HSBC, also based on London, last month made its $700 million provision for U.S. fines after a Senate committee hearing. That sum may increase, CEO Stuart Gulliver has said.

Qaddafi Ouster

Standard Chartered's financial exposure might also increase. Lawsky's agency, according to the Aug. 6 order, is investigating wire transfers executed by Standard Chartered's New York branch on behalf of other U.S.-sanctioned countries, including Myanmar and Sudan and Libya, before the ouster of Muammar Qaddafi.

The agency was created in 2011 when New York's Banking Department and Insurance Department were abolished, with their functions and authority transferred to the new regulator, under Lawsky. The agency has the power to issue regulations, investigate and fine financial services companies. It may also probe alleged criminal activity and refer its findings to the state's attorney general for prosecution.

The bank may be fined $1.5 billion by U.S. regulators, lose about $1 billion of revenue from its Iranian operation and a further $3 billion in market value if senior managers quit, Cormac Leech, an analyst at London-based Liberum Capital Ltd. who rates the stock a buy, wrote in a note to investors yesterday.

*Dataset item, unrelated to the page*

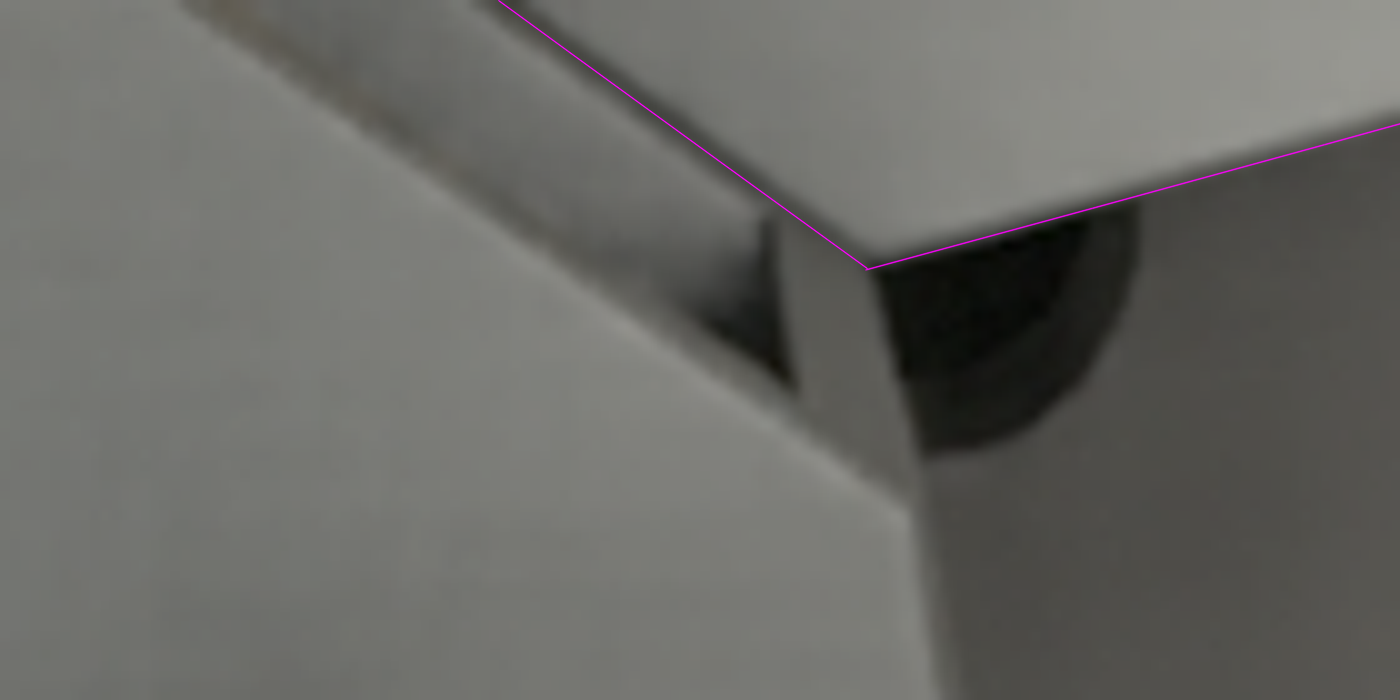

"It's unclear whether senior management will resign for the alleged shortcomings given that they have been in their current roles for much of the relevant period, raising the risk of kitchen-sinking on arrival of new management," Leech said.

Standard Chartered opened its Iran office in 1993. Ten years later, the lender said "cross-border trade flows with markets like Turkey, Afghanistan, Iraq and Iran appear to be growing and offer potential to us." The bank stopped all new business in Iran in May 2007 and pulled out totally in May 2012.